English education programs talk about teaching the writing
process as if such a thing existed.
The writing process is really a puree of writing processes
for writing everything from haiku to sci fi novels which
is why teaching the writing process is so hard. It also is why writing
is so difficult for students to learn in the standard English classroom.
You and I both know there's as much similarity between sonnets
and research papers as there is between driving a riding lawn mower
and racing at Daytona Speedway.
If we're going to do a halfway decent job of teaching writing,
we need to be teaching the writing
process that matches the vehicle the students are actually going
to operate, namely the nonfiction, expository, thesis-and-support
(persuasive-pattern) essay.
Writing is sometimes said to develop a 5-step writing process.

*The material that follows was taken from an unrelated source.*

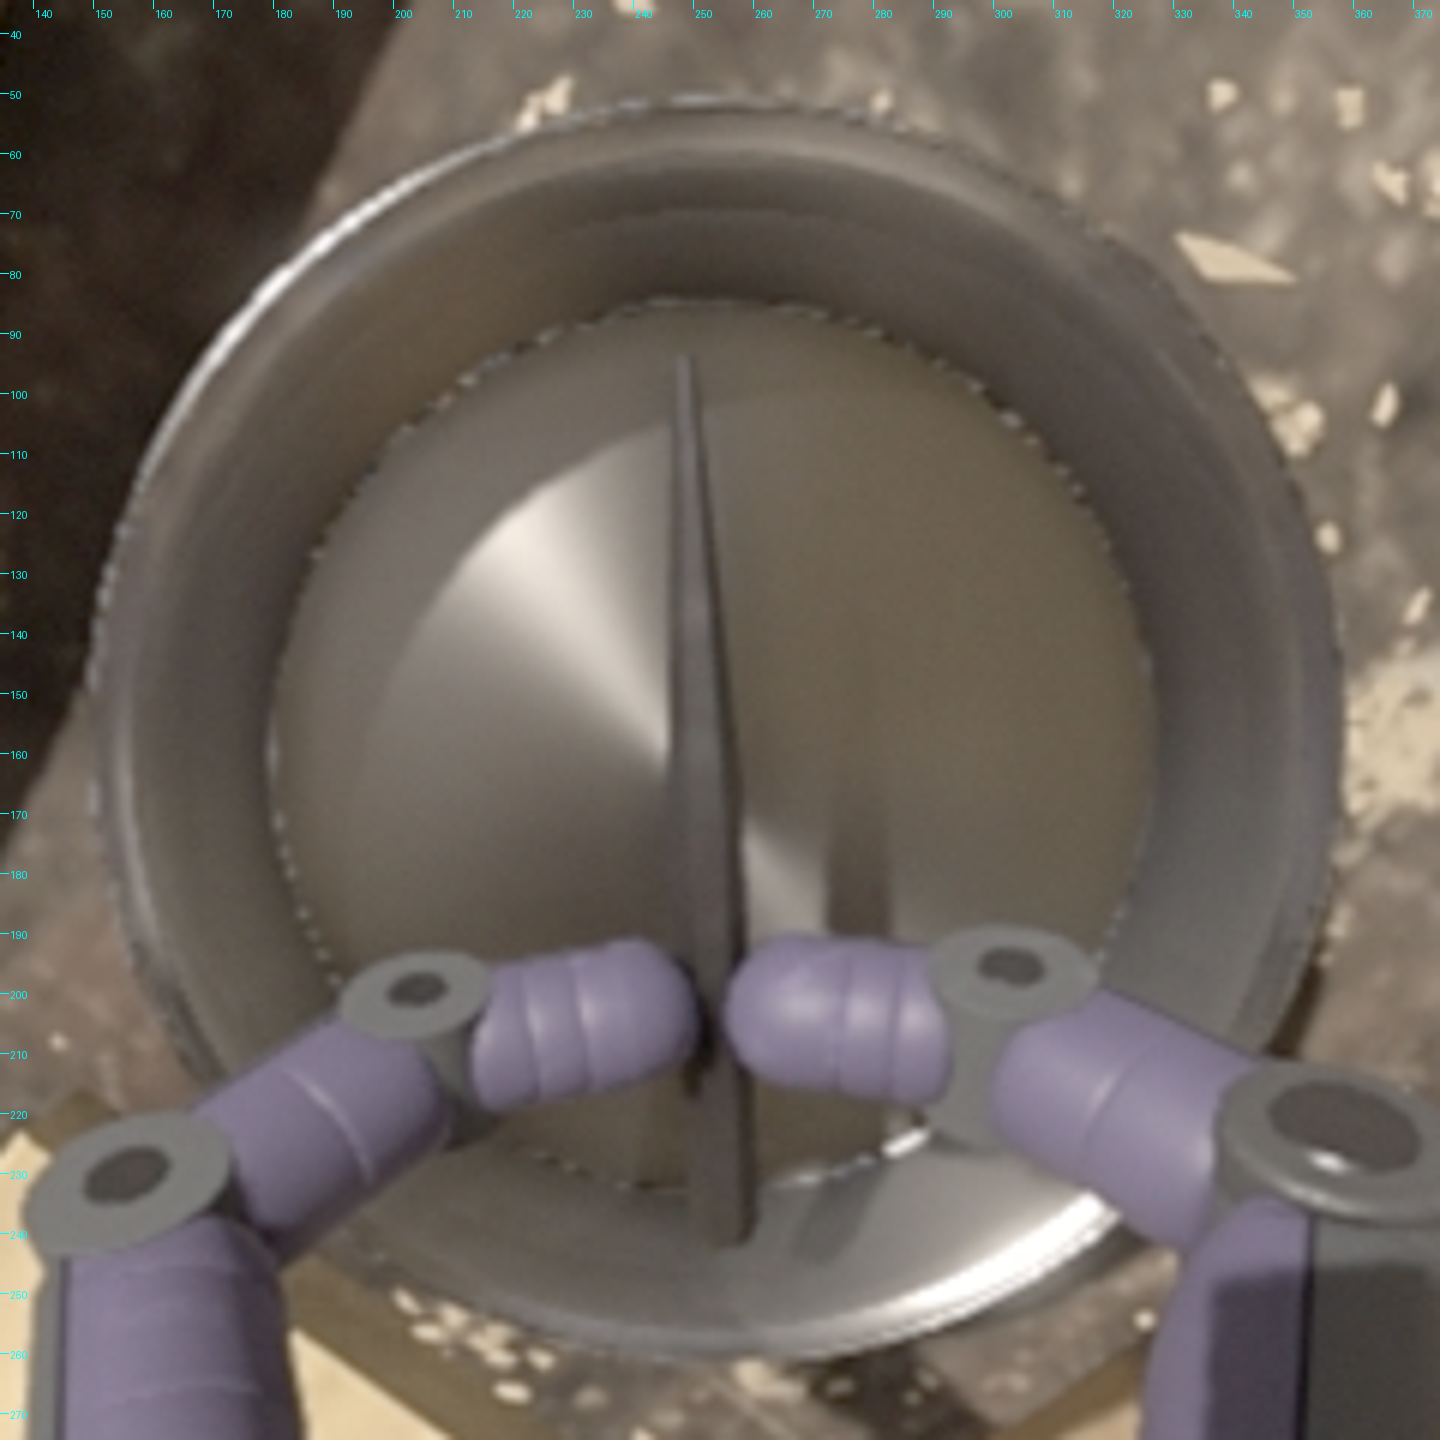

I find that terminology misleading.
Writing doesn't proceed smoothly, one foot ahead of the other.
If anything, it is a single step followed by some hopping around
and then another step and more hopping around.
A better analogy is that essay writing is an assembly line process.
Assembly line features
On an assembly line, products are put together in a certain
sequence. However, all sorts of activities are going on off
to the side and out of sight because components must ready when
it's time to assemble them. Each component has its own little
assembly processes.
Like an assembly line, the essay writing process works only when
writer can get all the components ready by the time they are
needed.
Teach how and when to produce
When
teaching the writing process, you have to train students how
to build each of the components of an essay.
Most of the building techniques are standardized procedures called
strategies. They're about as hard as putting nut A on bolt
B. It may take a while for students to get proficient, but it won't
take long for them to learn what to do.
You also have to teach students when to assemble
the components. The first part of a product you see is usually the
last component that was installed.
As the writing supervisor, you have to make sure students . . .
-
Focus on the innards of their products instead of on
the paint job.
-
Build the components in the order of assembly.
-
Know how to assemble the components.
None of that is rocket science, but it
takes time for students to learn to do the entire process without
consulting their notes or scratching their heads trying to remember
what they should do next.
Creativity is off-line
I can hear the wails now: "What about creativity? Are you trying
to tell me there's no creativity involved in writing? "
Of
course, writing involves creativity. That creativity, however, is
not part of the assembly process. The actual preparation
of the writing can be done mechanically without any creativity whatsoever.
Think of an automobile assembly line. If one car model is different
than another, the difference is due to a creative designer whose
work is done before the assembly line starts up on the shop
floor. Once the assembly line starts, the process is mechanical.
In the same way, the truly creative part of expository writing
is done before the students begin drafting their first paragraphs.
Once the actual composition starts, the process is mechanical —
and that's good.
Teaching the writing process to beginning writers is possible only
because it is a mechanical, assembly-line process.